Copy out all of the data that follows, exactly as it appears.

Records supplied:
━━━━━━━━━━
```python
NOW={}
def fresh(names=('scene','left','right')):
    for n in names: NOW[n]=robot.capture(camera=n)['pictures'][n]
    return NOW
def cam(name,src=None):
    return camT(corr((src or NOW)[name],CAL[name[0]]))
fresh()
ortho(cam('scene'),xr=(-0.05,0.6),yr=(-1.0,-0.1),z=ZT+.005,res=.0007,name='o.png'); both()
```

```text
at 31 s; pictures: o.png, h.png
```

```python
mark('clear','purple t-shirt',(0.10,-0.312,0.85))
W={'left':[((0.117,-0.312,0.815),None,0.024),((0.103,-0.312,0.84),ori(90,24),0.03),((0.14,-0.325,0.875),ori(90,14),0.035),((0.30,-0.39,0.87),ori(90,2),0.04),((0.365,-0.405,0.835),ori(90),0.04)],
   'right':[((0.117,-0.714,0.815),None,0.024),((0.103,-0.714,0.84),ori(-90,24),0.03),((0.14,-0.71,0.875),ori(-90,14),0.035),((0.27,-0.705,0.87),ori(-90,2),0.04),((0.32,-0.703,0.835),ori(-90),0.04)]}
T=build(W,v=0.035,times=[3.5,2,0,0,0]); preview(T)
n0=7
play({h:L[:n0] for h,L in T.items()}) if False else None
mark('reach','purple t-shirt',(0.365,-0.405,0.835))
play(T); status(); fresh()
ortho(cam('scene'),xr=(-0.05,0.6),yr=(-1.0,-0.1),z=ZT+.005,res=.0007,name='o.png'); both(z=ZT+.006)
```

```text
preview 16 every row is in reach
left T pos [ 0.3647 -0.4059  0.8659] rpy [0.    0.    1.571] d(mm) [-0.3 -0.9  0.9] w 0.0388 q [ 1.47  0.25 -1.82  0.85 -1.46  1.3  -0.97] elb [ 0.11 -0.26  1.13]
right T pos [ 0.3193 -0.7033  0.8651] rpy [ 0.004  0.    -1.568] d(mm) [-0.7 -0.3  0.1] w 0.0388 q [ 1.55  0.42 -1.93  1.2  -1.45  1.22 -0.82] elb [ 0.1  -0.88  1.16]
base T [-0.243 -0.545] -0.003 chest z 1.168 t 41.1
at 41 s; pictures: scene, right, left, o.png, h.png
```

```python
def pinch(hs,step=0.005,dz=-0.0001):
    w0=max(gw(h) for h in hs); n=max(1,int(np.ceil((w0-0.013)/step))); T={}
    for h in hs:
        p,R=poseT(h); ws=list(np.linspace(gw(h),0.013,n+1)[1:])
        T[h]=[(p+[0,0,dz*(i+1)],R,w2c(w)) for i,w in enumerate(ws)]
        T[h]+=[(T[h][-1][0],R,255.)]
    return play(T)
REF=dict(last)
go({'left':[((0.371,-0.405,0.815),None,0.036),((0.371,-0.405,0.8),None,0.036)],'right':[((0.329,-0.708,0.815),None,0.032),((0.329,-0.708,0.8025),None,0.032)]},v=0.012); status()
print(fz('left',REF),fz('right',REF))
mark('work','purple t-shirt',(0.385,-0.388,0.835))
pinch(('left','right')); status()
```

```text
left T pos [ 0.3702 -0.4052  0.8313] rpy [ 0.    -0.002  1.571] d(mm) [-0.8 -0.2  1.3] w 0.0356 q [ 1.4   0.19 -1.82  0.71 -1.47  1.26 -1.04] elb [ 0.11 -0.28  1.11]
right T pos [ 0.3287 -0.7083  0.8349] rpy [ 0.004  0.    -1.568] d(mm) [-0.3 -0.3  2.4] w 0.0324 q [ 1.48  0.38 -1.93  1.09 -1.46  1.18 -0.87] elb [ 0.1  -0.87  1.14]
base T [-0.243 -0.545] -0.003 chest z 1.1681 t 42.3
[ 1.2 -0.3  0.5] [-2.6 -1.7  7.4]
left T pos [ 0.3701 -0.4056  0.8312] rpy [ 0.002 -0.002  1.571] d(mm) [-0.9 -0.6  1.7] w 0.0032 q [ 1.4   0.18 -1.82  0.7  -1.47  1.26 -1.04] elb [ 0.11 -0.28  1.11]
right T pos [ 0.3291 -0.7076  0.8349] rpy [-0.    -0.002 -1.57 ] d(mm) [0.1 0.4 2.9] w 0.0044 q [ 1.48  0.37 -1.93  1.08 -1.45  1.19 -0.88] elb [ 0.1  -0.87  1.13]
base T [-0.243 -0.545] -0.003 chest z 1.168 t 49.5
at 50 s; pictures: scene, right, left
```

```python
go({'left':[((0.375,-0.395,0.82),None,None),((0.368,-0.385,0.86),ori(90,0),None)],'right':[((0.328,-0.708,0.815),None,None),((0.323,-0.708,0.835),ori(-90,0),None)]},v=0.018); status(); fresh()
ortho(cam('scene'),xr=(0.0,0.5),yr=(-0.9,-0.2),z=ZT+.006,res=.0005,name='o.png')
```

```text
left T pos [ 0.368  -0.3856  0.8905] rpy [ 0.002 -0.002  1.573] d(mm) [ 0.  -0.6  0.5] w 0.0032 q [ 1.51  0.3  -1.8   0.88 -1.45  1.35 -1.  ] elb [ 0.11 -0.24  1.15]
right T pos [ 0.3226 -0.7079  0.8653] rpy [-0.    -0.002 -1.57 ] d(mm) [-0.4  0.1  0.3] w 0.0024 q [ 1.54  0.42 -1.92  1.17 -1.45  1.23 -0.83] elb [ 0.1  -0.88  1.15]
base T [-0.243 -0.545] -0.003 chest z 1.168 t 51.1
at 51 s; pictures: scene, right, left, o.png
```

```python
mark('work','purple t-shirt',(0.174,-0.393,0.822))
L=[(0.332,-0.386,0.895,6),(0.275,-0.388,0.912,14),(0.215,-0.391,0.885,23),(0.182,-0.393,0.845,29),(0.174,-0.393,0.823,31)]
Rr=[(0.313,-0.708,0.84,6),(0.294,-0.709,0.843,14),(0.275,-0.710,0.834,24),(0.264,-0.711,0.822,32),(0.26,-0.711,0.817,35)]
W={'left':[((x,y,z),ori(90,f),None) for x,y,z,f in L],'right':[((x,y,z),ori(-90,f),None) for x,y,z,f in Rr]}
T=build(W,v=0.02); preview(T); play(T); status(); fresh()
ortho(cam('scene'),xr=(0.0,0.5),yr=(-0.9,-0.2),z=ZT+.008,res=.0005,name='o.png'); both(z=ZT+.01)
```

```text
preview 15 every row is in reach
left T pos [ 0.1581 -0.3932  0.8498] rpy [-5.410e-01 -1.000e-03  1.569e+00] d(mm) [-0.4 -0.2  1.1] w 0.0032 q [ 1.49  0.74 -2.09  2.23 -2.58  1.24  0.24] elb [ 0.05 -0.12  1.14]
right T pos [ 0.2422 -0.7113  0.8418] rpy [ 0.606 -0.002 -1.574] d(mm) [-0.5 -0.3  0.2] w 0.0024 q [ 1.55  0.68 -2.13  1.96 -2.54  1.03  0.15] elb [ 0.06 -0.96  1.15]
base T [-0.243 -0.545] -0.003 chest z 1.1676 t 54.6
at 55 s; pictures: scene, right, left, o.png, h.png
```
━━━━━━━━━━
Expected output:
```python
NOW={}
def fresh(names=('scene','left','right')):
    for n in names: NOW[n]=robot.capture(camera=n)['pictures'][n]
    return NOW
def cam(name,src=None):
    return camT(corr((src or NOW)[name],CAL[name[0]]))
fresh()
ortho(cam('scene'),xr=(-0.05,0.6),yr=(-1.0,-0.1),z=ZT+.005,res=.0007,name='o.png'); both()
```

```text
at 31 s; pictures: o.png, h.png
```

```python
mark('clear','purple t-shirt',(0.10,-0.312,0.85))
W={'left':[((0.117,-0.312,0.815),None,0.024),((0.103,-0.312,0.84),ori(90,24),0.03),((0.14,-0.325,0.875),ori(90,14),0.035),((0.30,-0.39,0.87),ori(90,2),0.04),((0.365,-0.405,0.835),ori(90),0.04)],
   'right':[((0.117,-0.714,0.815),None,0.024),((0.103,-0.714,0.84),ori(-90,24),0.03),((0.14,-0.71,0.875),ori(-90,14),0.035),((0.27,-0.705,0.87),ori(-90,2),0.04),((0.32,-0.703,0.835),ori(-90),0.04)]}
T=build(W,v=0.035,times=[3.5,2,0,0,0]); preview(T)
n0=7
play({h:L[:n0] for h,L in T.items()}) if False else None
mark('reach','purple t-shirt',(0.365,-0.405,0.835))
play(T); status(); fresh()
ortho(cam('scene'),xr=(-0.05,0.6),yr=(-1.0,-0.1),z=ZT+.005,res=.0007,name='o.png'); both(z=ZT+.006)
```

```text
preview 16 every row is in reach
left T pos [ 0.3647 -0.4059  0.8659] rpy [0.    0.    1.571] d(mm) [-0.3 -0.9  0.9] w 0.0388 q [ 1.47  0.25 -1.82  0.85 -1.46  1.3  -0.97] elb [ 0.11 -0.26  1.13]
right T pos [ 0.3193 -0.7033  0.8651] rpy [ 0.004  0.    -1.568] d(mm) [-0.7 -0.3  0.1] w 0.0388 q [ 1.55  0.42 -1.93  1.2  -1.45  1.22 -0.82] elb [ 0.1  -0.88  1.16]
base T [-0.243 -0.545] -0.003 chest z 1.168 t 41.1
at 41 s; pictures: scene, right, left, o.png, h.png
```

```python
def pinch(hs,step=0.005,dz=-0.0001):
    w0=max(gw(h) for h in hs); n=max(1,int(np.ceil((w0-0.013)/step))); T={}
    for h in hs:
        p,R=poseT(h); ws=list(np.linspace(gw(h),0.013,n+1)[1:])
        T[h]=[(p+[0,0,dz*(i+1)],R,w2c(w)) for i,w in enumerate(ws)]
        T[h]+=[(T[h][-1][0],R,255.)]
    return play(T)
REF=dict(last)
go({'left':[((0.371,-0.405,0.815),None,0.036),((0.371,-0.405,0.8),None,0.036)],'right':[((0.329,-0.708,0.815),None,0.032),((0.329,-0.708,0.8025),None,0.032)]},v=0.012); status()
print(fz('left',REF),fz('right',REF))
mark('work','purple t-shirt',(0.385,-0.388,0.835))
pinch(('left','right')); status()
```

```text
left T pos [ 0.3702 -0.4052  0.8313] rpy [ 0.    -0.002  1.571] d(mm) [-0.8 -0.2  1.3] w 0.0356 q [ 1.4   0.19 -1.82  0.71 -1.47  1.26 -1.04] elb [ 0.11 -0.28  1.11]
right T pos [ 0.3287 -0.7083  0.8349] rpy [ 0.004  0.    -1.568] d(mm) [-0.3 -0.3  2.4] w 0.0324 q [ 1.48  0.38 -1.93  1.09 -1.46  1.18 -0.87] elb [ 0.1  -0.87  1.14]
base T [-0.243 -0.545] -0.003 chest z 1.1681 t 42.3
[ 1.2 -0.3  0.5] [-2.6 -1.7  7.4]
left T pos [ 0.3701 -0.4056  0.8312] rpy [ 0.002 -0.002  1.571] d(mm) [-0.9 -0.6  1.7] w 0.0032 q [ 1.4   0.18 -1.82  0.7  -1.47  1.26 -1.04] elb [ 0.11 -0.28  1.11]
right T pos [ 0.3291 -0.7076  0.8349] rpy [-0.    -0.002 -1.57 ] d(mm) [0.1 0.4 2.9] w 0.0044 q [ 1.48  0.37 -1.93  1.08 -1.45  1.19 -0.88] elb [ 0.1  -0.87  1.13]
base T [-0.243 -0.545] -0.003 chest z 1.168 t 49.5
at 50 s; pictures: scene, right, left
```

```python
go({'left':[((0.375,-0.395,0.82),None,None),((0.368,-0.385,0.86),ori(90,0),None)],'right':[((0.328,-0.708,0.815),None,None),((0.323,-0.708,0.835),ori(-90,0),None)]},v=0.018); status(); fresh()
ortho(cam('scene'),xr=(0.0,0.5),yr=(-0.9,-0.2),z=ZT+.006,res=.0005,name='o.png')
```

```text
left T pos [ 0.368  -0.3856  0.8905] rpy [ 0.002 -0.002  1.573] d(mm) [ 0.  -0.6  0.5] w 0.0032 q [ 1.51  0.3  -1.8   0.88 -1.45  1.35 -1.  ] elb [ 0.11 -0.24  1.15]
right T pos [ 0.3226 -0.7079  0.8653] rpy [-0.    -0.002 -1.57 ] d(mm) [-0.4  0.1  0.3] w 0.0024 q [ 1.54  0.42 -1.92  1.17 -1.45  1.23 -0.83] elb [ 0.1  -0.88  1.15]
base T [-0.243 -0.545] -0.003 chest z 1.168 t 51.1
at 51 s; pictures: scene, right, left, o.png
```

```python
mark('work','purple t-shirt',(0.174,-0.393,0.822))
L=[(0.332,-0.386,0.895,6),(0.275,-0.388,0.912,14),(0.215,-0.391,0.885,23),(0.182,-0.393,0.845,29),(0.174,-0.393,0.823,31)]
Rr=[(0.313,-0.708,0.84,6),(0.294,-0.709,0.843,14),(0.275,-0.710,0.834,24),(0.264,-0.711,0.822,32),(0.26,-0.711,0.817,35)]
W={'left':[((x,y,z),ori(90,f),None) for x,y,z,f in L],'right':[((x,y,z),ori(-90,f),None) for x,y,z,f in Rr]}
T=build(W,v=0.02); preview(T); play(T); status(); fresh()
ortho(cam('scene'),xr=(0.0,0.5),yr=(-0.9,-0.2),z=ZT+.008,res=.0005,name='o.png'); both(z=ZT+.01)
```

```text
preview 15 every row is in reach
left T pos [ 0.1581 -0.3932  0.8498] rpy [-5.410e-01 -1.000e-03  1.569e+00] d(mm) [-0.4 -0.2  1.1] w 0.0032 q [ 1.49  0.74 -2.09  2.23 -2.58  1.24  0.24] elb [ 0.05 -0.12  1.14]
right T pos [ 0.2422 -0.7113  0.8418] rpy [ 0.606 -0.002 -1.574] d(mm) [-0.5 -0.3  0.2] w 0.0024 q [ 1.55  0.68 -2.13  1.96 -2.54  1.03  0.15] elb [ 0.06 -0.96  1.15]
base T [-0.243 -0.545] -0.003 chest z 1.1676 t 54.6
at 55 s; pictures: scene, right, left, o.png, h.png
```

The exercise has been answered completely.